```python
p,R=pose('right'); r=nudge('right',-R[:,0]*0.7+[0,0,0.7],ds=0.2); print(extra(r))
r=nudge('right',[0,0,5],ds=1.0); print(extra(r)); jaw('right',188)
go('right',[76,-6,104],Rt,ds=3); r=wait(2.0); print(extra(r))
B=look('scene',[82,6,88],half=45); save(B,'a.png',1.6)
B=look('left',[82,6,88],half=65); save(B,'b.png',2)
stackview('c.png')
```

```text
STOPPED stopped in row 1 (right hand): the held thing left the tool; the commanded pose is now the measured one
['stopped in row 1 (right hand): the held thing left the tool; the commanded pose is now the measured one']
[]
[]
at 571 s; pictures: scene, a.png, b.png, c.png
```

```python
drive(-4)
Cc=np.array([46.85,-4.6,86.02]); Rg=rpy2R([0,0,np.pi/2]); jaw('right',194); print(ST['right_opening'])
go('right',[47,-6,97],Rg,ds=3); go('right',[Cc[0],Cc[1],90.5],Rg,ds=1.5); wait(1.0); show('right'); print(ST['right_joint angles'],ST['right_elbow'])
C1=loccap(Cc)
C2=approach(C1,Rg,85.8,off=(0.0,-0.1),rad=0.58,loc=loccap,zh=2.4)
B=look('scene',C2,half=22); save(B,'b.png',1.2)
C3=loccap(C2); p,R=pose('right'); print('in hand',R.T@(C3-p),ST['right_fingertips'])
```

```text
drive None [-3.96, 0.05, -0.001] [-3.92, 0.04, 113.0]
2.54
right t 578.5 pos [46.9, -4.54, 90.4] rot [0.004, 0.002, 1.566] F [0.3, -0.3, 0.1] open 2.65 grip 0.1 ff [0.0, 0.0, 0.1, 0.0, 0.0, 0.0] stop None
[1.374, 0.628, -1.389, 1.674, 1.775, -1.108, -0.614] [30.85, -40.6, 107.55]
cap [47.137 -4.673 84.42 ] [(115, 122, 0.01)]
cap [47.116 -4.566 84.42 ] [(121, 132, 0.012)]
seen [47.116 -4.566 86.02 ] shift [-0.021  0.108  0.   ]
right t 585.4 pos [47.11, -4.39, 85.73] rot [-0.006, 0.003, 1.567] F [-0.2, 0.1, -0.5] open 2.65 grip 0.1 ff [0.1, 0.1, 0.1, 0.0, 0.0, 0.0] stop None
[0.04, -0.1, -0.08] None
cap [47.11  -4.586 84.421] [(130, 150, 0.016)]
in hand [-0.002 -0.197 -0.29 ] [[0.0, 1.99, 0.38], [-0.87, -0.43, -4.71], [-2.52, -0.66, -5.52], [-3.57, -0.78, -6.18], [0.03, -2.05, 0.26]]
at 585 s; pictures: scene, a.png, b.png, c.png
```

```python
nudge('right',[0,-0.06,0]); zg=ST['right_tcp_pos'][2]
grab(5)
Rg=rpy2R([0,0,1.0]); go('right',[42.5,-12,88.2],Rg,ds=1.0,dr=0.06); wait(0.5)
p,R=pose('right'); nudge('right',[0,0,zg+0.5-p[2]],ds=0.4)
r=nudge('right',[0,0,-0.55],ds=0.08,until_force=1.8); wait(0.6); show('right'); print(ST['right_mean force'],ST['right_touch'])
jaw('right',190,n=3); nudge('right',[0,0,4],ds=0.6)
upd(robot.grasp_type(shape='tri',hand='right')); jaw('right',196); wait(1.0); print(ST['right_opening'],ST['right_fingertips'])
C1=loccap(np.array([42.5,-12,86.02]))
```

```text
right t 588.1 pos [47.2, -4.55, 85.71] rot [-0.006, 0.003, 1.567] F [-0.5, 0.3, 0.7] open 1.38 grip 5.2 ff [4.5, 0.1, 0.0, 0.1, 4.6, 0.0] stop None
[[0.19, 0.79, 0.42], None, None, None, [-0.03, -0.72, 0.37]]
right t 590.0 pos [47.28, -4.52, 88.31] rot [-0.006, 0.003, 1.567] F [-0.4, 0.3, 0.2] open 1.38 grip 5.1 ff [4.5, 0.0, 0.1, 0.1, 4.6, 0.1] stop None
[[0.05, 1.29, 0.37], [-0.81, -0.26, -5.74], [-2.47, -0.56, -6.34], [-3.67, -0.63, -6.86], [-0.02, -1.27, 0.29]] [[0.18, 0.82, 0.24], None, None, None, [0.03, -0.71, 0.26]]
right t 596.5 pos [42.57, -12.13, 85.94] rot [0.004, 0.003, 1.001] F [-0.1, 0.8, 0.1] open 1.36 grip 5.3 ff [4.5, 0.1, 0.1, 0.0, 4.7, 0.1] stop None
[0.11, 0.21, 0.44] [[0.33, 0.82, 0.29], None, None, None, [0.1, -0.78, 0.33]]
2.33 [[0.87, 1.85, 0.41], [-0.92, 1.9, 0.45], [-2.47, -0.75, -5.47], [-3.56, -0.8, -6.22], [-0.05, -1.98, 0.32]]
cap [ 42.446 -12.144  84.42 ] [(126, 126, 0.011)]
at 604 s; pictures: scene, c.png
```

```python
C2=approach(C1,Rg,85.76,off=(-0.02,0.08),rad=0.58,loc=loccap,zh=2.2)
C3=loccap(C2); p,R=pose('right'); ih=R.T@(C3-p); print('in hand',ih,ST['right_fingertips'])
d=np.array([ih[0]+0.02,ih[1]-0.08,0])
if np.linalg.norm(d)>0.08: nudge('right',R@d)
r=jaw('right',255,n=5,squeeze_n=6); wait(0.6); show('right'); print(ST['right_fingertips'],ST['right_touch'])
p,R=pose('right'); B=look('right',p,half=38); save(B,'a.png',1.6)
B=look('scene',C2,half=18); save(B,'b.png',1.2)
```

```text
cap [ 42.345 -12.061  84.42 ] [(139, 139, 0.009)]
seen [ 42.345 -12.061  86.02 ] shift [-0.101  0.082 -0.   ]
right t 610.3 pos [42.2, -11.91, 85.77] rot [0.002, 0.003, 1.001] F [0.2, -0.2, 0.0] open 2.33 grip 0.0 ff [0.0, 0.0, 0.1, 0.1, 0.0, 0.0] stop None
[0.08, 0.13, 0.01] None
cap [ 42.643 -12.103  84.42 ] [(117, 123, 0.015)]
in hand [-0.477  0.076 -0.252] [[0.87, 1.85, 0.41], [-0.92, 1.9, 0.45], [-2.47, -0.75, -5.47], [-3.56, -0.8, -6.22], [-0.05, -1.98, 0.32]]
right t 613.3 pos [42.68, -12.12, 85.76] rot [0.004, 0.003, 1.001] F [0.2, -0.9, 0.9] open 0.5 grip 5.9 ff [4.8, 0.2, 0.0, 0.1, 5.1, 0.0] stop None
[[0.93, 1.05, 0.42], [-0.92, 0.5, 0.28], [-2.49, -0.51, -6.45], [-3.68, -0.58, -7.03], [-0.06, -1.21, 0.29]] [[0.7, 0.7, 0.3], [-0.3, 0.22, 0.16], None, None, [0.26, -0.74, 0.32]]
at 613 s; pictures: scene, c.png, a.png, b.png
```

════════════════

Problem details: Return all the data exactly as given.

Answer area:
```python
p,R=pose('right'); r=nudge('right',-R[:,0]*0.7+[0,0,0.7],ds=0.2); print(extra(r))
r=nudge('right',[0,0,5],ds=1.0); print(extra(r)); jaw('right',188)
go('right',[76,-6,104],Rt,ds=3); r=wait(2.0); print(extra(r))
B=look('scene',[82,6,88],half=45); save(B,'a.png',1.6)
B=look('left',[82,6,88],half=65); save(B,'b.png',2)
stackview('c.png')
```

```text
STOPPED stopped in row 1 (right hand): the held thing left the tool; the commanded pose is now the measured one
['stopped in row 1 (right hand): the held thing left the tool; the commanded pose is now the measured one']
[]
[]
at 571 s; pictures: scene, a.png, b.png, c.png
```

```python
drive(-4)
Cc=np.array([46.85,-4.6,86.02]); Rg=rpy2R([0,0,np.pi/2]); jaw('right',194); print(ST['right_opening'])
go('right',[47,-6,97],Rg,ds=3); go('right',[Cc[0],Cc[1],90.5],Rg,ds=1.5); wait(1.0); show('right'); print(ST['right_joint angles'],ST['right_elbow'])
C1=loccap(Cc)
C2=approach(C1,Rg,85.8,off=(0.0,-0.1),rad=0.58,loc=loccap,zh=2.4)
B=look('scene',C2,half=22); save(B,'b.png',1.2)
C3=loccap(C2); p,R=pose('right'); print('in hand',R.T@(C3-p),ST['right_fingertips'])
```

```text
drive None [-3.96, 0.05, -0.001] [-3.92, 0.04, 113.0]
2.54
right t 578.5 pos [46.9, -4.54, 90.4] rot [0.004, 0.002, 1.566] F [0.3, -0.3, 0.1] open 2.65 grip 0.1 ff [0.0, 0.0, 0.1, 0.0, 0.0, 0.0] stop None
[1.374, 0.628, -1.389, 1.674, 1.775, -1.108, -0.614] [30.85, -40.6, 107.55]
cap [47.137 -4.673 84.42 ] [(115, 122, 0.01)]
cap [47.116 -4.566 84.42 ] [(121, 132, 0.012)]
seen [47.116 -4.566 86.02 ] shift [-0.021  0.108  0.   ]
right t 585.4 pos [47.11, -4.39, 85.73] rot [-0.006, 0.003, 1.567] F [-0.2, 0.1, -0.5] open 2.65 grip 0.1 ff [0.1, 0.1, 0.1, 0.0, 0.0, 0.0] stop None
[0.04, -0.1, -0.08] None
cap [47.11  -4.586 84.421] [(130, 150, 0.016)]
in hand [-0.002 -0.197 -0.29 ] [[0.0, 1.99, 0.38], [-0.87, -0.43, -4.71], [-2.52, -0.66, -5.52], [-3.57, -0.78, -6.18], [0.03, -2.05, 0.26]]
at 585 s; pictures: scene, a.png, b.png, c.png
```

```python
nudge('right',[0,-0.06,0]); zg=ST['right_tcp_pos'][2]
grab(5)
Rg=rpy2R([0,0,1.0]); go('right',[42.5,-12,88.2],Rg,ds=1.0,dr=0.06); wait(0.5)
p,R=pose('right'); nudge('right',[0,0,zg+0.5-p[2]],ds=0.4)
r=nudge('right',[0,0,-0.55],ds=0.08,until_force=1.8); wait(0.6); show('right'); print(ST['right_mean force'],ST['right_touch'])
jaw('right',190,n=3); nudge('right',[0,0,4],ds=0.6)
upd(robot.grasp_type(shape='tri',hand='right')); jaw('right',196); wait(1.0); print(ST['right_opening'],ST['right_fingertips'])
C1=loccap(np.array([42.5,-12,86.02]))
```

```text
right t 588.1 pos [47.2, -4.55, 85.71] rot [-0.006, 0.003, 1.567] F [-0.5, 0.3, 0.7] open 1.38 grip 5.2 ff [4.5, 0.1, 0.0, 0.1, 4.6, 0.0] stop None
[[0.19, 0.79, 0.42], None, None, None, [-0.03, -0.72, 0.37]]
right t 590.0 pos [47.28, -4.52, 88.31] rot [-0.006, 0.003, 1.567] F [-0.4, 0.3, 0.2] open 1.38 grip 5.1 ff [4.5, 0.0, 0.1, 0.1, 4.6, 0.1] stop None
[[0.05, 1.29, 0.37], [-0.81, -0.26, -5.74], [-2.47, -0.56, -6.34], [-3.67, -0.63, -6.86], [-0.02, -1.27, 0.29]] [[0.18, 0.82, 0.24], None, None, None, [0.03, -0.71, 0.26]]
right t 596.5 pos [42.57, -12.13, 85.94] rot [0.004, 0.003, 1.001] F [-0.1, 0.8, 0.1] open 1.36 grip 5.3 ff [4.5, 0.1, 0.1, 0.0, 4.7, 0.1] stop None
[0.11, 0.21, 0.44] [[0.33, 0.82, 0.29], None, None, None, [0.1, -0.78, 0.33]]
2.33 [[0.87, 1.85, 0.41], [-0.92, 1.9, 0.45], [-2.47, -0.75, -5.47], [-3.56, -0.8, -6.22], [-0.05, -1.98, 0.32]]
cap [ 42.446 -12.144  84.42 ] [(126, 126, 0.011)]
at 604 s; pictures: scene, c.png
```

```python
C2=approach(C1,Rg,85.76,off=(-0.02,0.08),rad=0.58,loc=loccap,zh=2.2)
C3=loccap(C2); p,R=pose('right'); ih=R.T@(C3-p); print('in hand',ih,ST['right_fingertips'])
d=np.array([ih[0]+0.02,ih[1]-0.08,0])
if np.linalg.norm(d)>0.08: nudge('right',R@d)
r=jaw('right',255,n=5,squeeze_n=6); wait(0.6); show('right'); print(ST['right_fingertips'],ST['right_touch'])
p,R=pose('right'); B=look('right',p,half=38); save(B,'a.png',1.6)
B=look('scene',C2,half=18); save(B,'b.png',1.2)
```

```text
cap [ 42.345 -12.061  84.42 ] [(139, 139, 0.009)]
seen [ 42.345 -12.061  86.02 ] shift [-0.101  0.082 -0.   ]
right t 610.3 pos [42.2, -11.91, 85.77] rot [0.002, 0.003, 1.001] F [0.2, -0.2, 0.0] open 2.33 grip 0.0 ff [0.0, 0.0, 0.1, 0.1, 0.0, 0.0] stop None
[0.08, 0.13, 0.01] None
cap [ 42.643 -12.103  84.42 ] [(117, 123, 0.015)]
in hand [-0.477  0.076 -0.252] [[0.87, 1.85, 0.41], [-0.92, 1.9, 0.45], [-2.47, -0.75, -5.47], [-3.56, -0.8, -6.22], [-0.05, -1.98, 0.32]]
right t 613.3 pos [42.68, -12.12, 85.76] rot [0.004, 0.003, 1.001] F [0.2, -0.9, 0.9] open 0.5 grip 5.9 ff [4.8, 0.2, 0.0, 0.1, 5.1, 0.0] stop None
[[0.93, 1.05, 0.42], [-0.92, 0.5, 0.28], [-2.49, -0.51, -6.45], [-3.68, -0.58, -7.03], [-0.06, -1.21, 0.29]] [[0.7, 0.7, 0.3], [-0.3, 0.22, 0.16], None, None, [0.26, -0.74, 0.32]]
at 613 s; pictures: scene, c.png, a.png, b.png
```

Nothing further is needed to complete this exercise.